SHA headquarters
Social Health Authority headquarters in Nairobi. (Photo: Courtesy)

The Social Health Authority (SHA) is facing mounting pressure from lawmakers after failing to disburse Sh8.14 billion in insurance benefits to families of public servants who died or were injured in the line of duty.

The matter has sparked outrage in the Senate, with legislators warning that the delays have left thousands of families trapped in prolonged financial hardship.

The Nairobi Law Monthly September Edition

Bungoma Senator Wakoli Wafula has spearheaded calls for a full Senate probe into the non-payment of these claims, which cover beneficiaries under civil servants’ policies, the National Youth Service, and teachers’ enhanced insurance schemes.

According to official records, the pending benefits have accumulated over three financial years 2020/21, 2022/23, and 2023/24 despite the insurance schemes being fully funded by the State.

The unsettled claims fall under several insurance categories, including Group Life, Last Expense, Work Injury Benefit Act (WIBA) provisions, and Group Personal Accident (GPA) cover.

These schemes are designed to cushion families after the loss or injury of a breadwinner in the public service, yet reports to Parliament reveal that many beneficiaries are enduring unnecessary suffering while billions remain locked up.
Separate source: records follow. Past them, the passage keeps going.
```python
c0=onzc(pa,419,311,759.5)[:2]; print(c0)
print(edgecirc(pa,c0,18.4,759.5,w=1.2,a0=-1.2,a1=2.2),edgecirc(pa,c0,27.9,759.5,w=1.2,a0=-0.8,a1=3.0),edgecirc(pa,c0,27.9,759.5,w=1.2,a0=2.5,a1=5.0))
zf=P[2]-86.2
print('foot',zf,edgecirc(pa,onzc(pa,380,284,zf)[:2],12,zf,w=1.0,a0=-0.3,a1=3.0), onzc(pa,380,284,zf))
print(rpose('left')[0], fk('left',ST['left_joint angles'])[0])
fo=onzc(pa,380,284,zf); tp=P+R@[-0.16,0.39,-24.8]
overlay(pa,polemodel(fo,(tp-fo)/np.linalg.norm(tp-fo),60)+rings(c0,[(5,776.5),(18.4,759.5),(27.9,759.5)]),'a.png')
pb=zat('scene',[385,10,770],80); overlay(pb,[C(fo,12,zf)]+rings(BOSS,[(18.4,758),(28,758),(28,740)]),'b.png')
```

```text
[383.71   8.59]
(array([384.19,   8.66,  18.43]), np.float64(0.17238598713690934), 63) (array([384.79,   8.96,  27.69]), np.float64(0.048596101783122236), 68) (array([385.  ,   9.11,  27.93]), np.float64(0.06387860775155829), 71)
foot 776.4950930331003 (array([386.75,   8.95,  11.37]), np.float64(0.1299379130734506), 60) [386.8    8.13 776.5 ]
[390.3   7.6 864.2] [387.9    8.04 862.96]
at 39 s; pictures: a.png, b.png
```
One of the most striking examples is the case of a senior government doctor who died in 2020 while treating Covid-19 patients. Five years later, the doctor’s family is still waiting for a Sh29.9 million payout money meant to support them after his sacrifice during the pandemic.

Senator Wafula noted that such cases highlight a “deep crisis” in the government’s human resource management, warning that failure to meet basic obligations to employees undermines morale and erodes public trust.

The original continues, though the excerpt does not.